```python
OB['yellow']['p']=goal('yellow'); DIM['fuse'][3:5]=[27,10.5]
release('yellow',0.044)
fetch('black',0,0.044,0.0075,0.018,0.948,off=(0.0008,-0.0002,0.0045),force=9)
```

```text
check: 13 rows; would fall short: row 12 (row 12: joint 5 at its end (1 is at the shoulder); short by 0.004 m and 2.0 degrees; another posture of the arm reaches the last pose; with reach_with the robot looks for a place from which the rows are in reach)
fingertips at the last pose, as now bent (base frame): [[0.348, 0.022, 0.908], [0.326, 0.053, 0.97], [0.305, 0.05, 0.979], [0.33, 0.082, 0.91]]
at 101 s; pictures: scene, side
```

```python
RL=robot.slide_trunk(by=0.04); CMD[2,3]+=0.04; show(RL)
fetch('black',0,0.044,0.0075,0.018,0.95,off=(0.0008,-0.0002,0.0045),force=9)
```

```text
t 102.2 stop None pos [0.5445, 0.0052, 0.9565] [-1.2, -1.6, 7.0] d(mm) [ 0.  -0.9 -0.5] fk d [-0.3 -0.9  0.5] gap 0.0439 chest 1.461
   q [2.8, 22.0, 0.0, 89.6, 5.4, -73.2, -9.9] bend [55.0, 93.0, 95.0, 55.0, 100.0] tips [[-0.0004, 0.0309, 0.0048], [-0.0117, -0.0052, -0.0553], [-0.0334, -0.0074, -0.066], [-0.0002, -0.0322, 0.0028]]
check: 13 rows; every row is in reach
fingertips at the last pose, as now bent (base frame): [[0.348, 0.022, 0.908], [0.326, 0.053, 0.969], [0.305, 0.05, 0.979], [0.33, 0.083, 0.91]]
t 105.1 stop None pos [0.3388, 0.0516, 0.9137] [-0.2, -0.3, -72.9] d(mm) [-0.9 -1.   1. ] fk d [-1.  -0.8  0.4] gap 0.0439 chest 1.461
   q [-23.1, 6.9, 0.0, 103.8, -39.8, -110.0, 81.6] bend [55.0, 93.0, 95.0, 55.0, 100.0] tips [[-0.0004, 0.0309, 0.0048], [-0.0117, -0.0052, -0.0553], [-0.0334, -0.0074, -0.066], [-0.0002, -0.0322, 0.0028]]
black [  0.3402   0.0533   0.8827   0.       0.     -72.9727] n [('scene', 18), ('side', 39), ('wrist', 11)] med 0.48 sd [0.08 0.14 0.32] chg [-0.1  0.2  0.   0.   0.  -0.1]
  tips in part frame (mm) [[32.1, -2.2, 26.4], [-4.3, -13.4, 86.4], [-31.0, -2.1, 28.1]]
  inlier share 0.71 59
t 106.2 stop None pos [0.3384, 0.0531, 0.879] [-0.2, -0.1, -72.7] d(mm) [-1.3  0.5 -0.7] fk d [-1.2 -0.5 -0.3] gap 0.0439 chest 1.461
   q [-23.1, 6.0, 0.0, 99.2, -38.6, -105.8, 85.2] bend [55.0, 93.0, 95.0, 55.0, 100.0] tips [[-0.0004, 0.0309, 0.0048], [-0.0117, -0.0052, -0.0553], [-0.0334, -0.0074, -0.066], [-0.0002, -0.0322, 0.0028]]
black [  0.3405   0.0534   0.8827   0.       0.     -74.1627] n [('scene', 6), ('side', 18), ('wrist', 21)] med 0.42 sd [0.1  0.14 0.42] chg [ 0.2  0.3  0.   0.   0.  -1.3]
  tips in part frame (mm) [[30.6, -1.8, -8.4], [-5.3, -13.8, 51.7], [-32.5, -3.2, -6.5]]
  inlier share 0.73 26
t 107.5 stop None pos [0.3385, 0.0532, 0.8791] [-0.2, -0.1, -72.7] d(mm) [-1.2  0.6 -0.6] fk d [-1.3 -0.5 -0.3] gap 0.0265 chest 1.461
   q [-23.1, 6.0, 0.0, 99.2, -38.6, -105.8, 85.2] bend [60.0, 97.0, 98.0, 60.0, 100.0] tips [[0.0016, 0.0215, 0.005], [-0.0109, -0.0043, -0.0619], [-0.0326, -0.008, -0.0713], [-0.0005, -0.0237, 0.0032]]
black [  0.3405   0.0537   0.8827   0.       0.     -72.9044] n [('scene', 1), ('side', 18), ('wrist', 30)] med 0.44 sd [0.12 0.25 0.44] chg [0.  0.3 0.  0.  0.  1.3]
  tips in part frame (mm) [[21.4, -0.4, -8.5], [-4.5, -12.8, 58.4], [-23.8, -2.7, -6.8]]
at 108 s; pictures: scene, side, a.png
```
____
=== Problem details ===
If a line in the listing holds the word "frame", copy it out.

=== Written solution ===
fingertips at the last pose, as now bent (base frame): [[0.348, 0.022, 0.908], [0.326, 0.053, 0.97], [0.305, 0.05, 0.979], [0.33, 0.082, 0.91]]
fingertips at the last pose, as now bent (base frame): [[0.348, 0.022, 0.908], [0.326, 0.053, 0.969], [0.305, 0.05, 0.979], [0.33, 0.083, 0.91]]
  tips in part frame (mm) [[32.1, -2.2, 26.4], [-4.3, -13.4, 86.4], [-31.0, -2.1, 28.1]]
  tips in part frame (mm) [[30.6, -1.8, -8.4], [-5.3, -13.8, 51.7], [-32.5, -3.2, -6.5]]
  tips in part frame (mm) [[21.4, -0.4, -8.5], [-4.5, -12.8, 58.4], [-23.8, -2.7, -6.8]]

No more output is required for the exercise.